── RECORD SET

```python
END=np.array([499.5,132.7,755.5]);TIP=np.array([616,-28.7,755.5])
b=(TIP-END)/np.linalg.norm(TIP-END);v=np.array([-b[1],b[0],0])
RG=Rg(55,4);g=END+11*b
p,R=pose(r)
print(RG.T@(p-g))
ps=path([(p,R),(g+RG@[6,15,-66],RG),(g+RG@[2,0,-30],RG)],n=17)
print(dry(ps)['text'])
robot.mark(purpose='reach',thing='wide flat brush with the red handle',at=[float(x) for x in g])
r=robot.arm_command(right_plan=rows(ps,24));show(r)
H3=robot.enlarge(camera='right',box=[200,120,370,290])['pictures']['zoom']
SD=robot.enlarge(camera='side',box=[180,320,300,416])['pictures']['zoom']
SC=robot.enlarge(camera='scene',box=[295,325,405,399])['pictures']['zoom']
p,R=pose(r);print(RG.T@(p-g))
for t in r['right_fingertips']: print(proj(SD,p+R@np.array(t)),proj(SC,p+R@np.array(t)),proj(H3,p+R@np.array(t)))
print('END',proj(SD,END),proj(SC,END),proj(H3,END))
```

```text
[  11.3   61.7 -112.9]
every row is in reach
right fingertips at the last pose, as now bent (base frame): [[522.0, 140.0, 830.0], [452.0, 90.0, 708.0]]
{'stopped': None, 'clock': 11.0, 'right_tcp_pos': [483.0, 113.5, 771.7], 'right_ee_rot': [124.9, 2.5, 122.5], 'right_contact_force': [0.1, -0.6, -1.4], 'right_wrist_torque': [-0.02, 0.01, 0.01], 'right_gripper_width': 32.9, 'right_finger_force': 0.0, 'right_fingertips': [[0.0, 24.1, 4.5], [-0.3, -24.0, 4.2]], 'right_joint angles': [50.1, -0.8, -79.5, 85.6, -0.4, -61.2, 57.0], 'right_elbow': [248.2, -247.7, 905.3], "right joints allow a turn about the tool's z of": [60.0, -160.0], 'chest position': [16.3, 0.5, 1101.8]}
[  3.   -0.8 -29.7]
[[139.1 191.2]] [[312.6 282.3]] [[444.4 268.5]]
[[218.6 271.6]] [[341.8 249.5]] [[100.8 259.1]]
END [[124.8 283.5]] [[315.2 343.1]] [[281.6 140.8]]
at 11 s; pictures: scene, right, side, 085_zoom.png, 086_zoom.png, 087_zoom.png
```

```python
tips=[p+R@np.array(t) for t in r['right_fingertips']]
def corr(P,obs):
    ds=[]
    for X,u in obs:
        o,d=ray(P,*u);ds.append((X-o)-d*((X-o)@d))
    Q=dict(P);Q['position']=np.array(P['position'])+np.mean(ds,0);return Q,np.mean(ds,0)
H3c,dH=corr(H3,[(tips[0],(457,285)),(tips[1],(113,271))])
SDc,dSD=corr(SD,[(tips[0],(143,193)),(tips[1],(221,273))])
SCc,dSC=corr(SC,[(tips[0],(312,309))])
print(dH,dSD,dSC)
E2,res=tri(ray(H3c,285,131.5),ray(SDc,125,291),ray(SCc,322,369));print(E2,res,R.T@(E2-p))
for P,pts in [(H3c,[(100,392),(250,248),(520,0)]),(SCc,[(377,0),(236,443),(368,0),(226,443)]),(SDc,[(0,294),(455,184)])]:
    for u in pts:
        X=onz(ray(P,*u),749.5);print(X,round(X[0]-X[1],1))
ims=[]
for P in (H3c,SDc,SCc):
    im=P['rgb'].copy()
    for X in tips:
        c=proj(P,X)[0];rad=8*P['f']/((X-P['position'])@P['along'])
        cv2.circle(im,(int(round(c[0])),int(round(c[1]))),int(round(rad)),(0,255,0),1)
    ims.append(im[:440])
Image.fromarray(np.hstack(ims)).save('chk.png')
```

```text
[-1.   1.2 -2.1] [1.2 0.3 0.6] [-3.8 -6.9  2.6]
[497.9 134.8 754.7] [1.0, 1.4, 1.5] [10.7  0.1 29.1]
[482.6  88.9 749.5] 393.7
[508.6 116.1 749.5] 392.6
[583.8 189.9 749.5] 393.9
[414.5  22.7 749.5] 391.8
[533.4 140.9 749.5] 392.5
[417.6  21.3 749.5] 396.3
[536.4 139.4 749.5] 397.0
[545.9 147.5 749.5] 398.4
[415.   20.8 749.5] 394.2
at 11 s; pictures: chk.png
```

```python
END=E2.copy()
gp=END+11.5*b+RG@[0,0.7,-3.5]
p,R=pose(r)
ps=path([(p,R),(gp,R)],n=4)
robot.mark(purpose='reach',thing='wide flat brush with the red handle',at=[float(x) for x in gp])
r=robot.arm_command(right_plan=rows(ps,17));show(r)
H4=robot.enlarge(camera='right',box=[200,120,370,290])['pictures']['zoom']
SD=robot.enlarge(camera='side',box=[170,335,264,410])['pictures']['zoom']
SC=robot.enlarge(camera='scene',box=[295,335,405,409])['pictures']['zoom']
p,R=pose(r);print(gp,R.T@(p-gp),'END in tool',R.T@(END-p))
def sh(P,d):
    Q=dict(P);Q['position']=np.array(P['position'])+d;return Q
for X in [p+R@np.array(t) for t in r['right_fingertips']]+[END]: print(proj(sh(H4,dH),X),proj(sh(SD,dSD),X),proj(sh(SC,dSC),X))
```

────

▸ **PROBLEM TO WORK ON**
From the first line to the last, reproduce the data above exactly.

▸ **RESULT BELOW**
```python
END=np.array([499.5,132.7,755.5]);TIP=np.array([616,-28.7,755.5])
b=(TIP-END)/np.linalg.norm(TIP-END);v=np.array([-b[1],b[0],0])
RG=Rg(55,4);g=END+11*b
p,R=pose(r)
print(RG.T@(p-g))
ps=path([(p,R),(g+RG@[6,15,-66],RG),(g+RG@[2,0,-30],RG)],n=17)
print(dry(ps)['text'])
robot.mark(purpose='reach',thing='wide flat brush with the red handle',at=[float(x) for x in g])
r=robot.arm_command(right_plan=rows(ps,24));show(r)
H3=robot.enlarge(camera='right',box=[200,120,370,290])['pictures']['zoom']
SD=robot.enlarge(camera='side',box=[180,320,300,416])['pictures']['zoom']
SC=robot.enlarge(camera='scene',box=[295,325,405,399])['pictures']['zoom']
p,R=pose(r);print(RG.T@(p-g))
for t in r['right_fingertips']: print(proj(SD,p+R@np.array(t)),proj(SC,p+R@np.array(t)),proj(H3,p+R@np.array(t)))
print('END',proj(SD,END),proj(SC,END),proj(H3,END))
```

```text
[  11.3   61.7 -112.9]
every row is in reach
right fingertips at the last pose, as now bent (base frame): [[522.0, 140.0, 830.0], [452.0, 90.0, 708.0]]
{'stopped': None, 'clock': 11.0, 'right_tcp_pos': [483.0, 113.5, 771.7], 'right_ee_rot': [124.9, 2.5, 122.5], 'right_contact_force': [0.1, -0.6, -1.4], 'right_wrist_torque': [-0.02, 0.01, 0.01], 'right_gripper_width': 32.9, 'right_finger_force': 0.0, 'right_fingertips': [[0.0, 24.1, 4.5], [-0.3, -24.0, 4.2]], 'right_joint angles': [50.1, -0.8, -79.5, 85.6, -0.4, -61.2, 57.0], 'right_elbow': [248.2, -247.7, 905.3], "right joints allow a turn about the tool's z of": [60.0, -160.0], 'chest position': [16.3, 0.5, 1101.8]}
[  3.   -0.8 -29.7]
[[139.1 191.2]] [[312.6 282.3]] [[444.4 268.5]]
[[218.6 271.6]] [[341.8 249.5]] [[100.8 259.1]]
END [[124.8 283.5]] [[315.2 343.1]] [[281.6 140.8]]
at 11 s; pictures: scene, right, side, 085_zoom.png, 086_zoom.png, 087_zoom.png
```

```python
tips=[p+R@np.array(t) for t in r['right_fingertips']]
def corr(P,obs):
    ds=[]
    for X,u in obs:
        o,d=ray(P,*u);ds.append((X-o)-d*((X-o)@d))
    Q=dict(P);Q['position']=np.array(P['position'])+np.mean(ds,0);return Q,np.mean(ds,0)
H3c,dH=corr(H3,[(tips[0],(457,285)),(tips[1],(113,271))])
SDc,dSD=corr(SD,[(tips[0],(143,193)),(tips[1],(221,273))])
SCc,dSC=corr(SC,[(tips[0],(312,309))])
print(dH,dSD,dSC)
E2,res=tri(ray(H3c,285,131.5),ray(SDc,125,291),ray(SCc,322,369));print(E2,res,R.T@(E2-p))
for P,pts in [(H3c,[(100,392),(250,248),(520,0)]),(SCc,[(377,0),(236,443),(368,0),(226,443)]),(SDc,[(0,294),(455,184)])]:
    for u in pts:
        X=onz(ray(P,*u),749.5);print(X,round(X[0]-X[1],1))
ims=[]
for P in (H3c,SDc,SCc):
    im=P['rgb'].copy()
    for X in tips:
        c=proj(P,X)[0];rad=8*P['f']/((X-P['position'])@P['along'])
        cv2.circle(im,(int(round(c[0])),int(round(c[1]))),int(round(rad)),(0,255,0),1)
    ims.append(im[:440])
Image.fromarray(np.hstack(ims)).save('chk.png')
```

```text
[-1.   1.2 -2.1] [1.2 0.3 0.6] [-3.8 -6.9  2.6]
[497.9 134.8 754.7] [1.0, 1.4, 1.5] [10.7  0.1 29.1]
[482.6  88.9 749.5] 393.7
[508.6 116.1 749.5] 392.6
[583.8 189.9 749.5] 393.9
[414.5  22.7 749.5] 391.8
[533.4 140.9 749.5] 392.5
[417.6  21.3 749.5] 396.3
[536.4 139.4 749.5] 397.0
[545.9 147.5 749.5] 398.4
[415.   20.8 749.5] 394.2
at 11 s; pictures: chk.png
```

```python
END=E2.copy()
gp=END+11.5*b+RG@[0,0.7,-3.5]
p,R=pose(r)
ps=path([(p,R),(gp,R)],n=4)
robot.mark(purpose='reach',thing='wide flat brush with the red handle',at=[float(x) for x in gp])
r=robot.arm_command(right_plan=rows(ps,17));show(r)
H4=robot.enlarge(camera='right',box=[200,120,370,290])['pictures']['zoom']
SD=robot.enlarge(camera='side',box=[170,335,264,410])['pictures']['zoom']
SC=robot.enlarge(camera='scene',box=[295,335,405,409])['pictures']['zoom']
p,R=pose(r);print(gp,R.T@(p-gp),'END in tool',R.T@(END-p))
def sh(P,d):
    Q=dict(P);Q['position']=np.array(P['position'])+d;return Q
for X in [p+R@np.array(t) for t in r['right_fingertips']]+[END]: print(proj(sh(H4,dH),X),proj(sh(SD,dSD),X),proj(sh(SC,dSC),X))
```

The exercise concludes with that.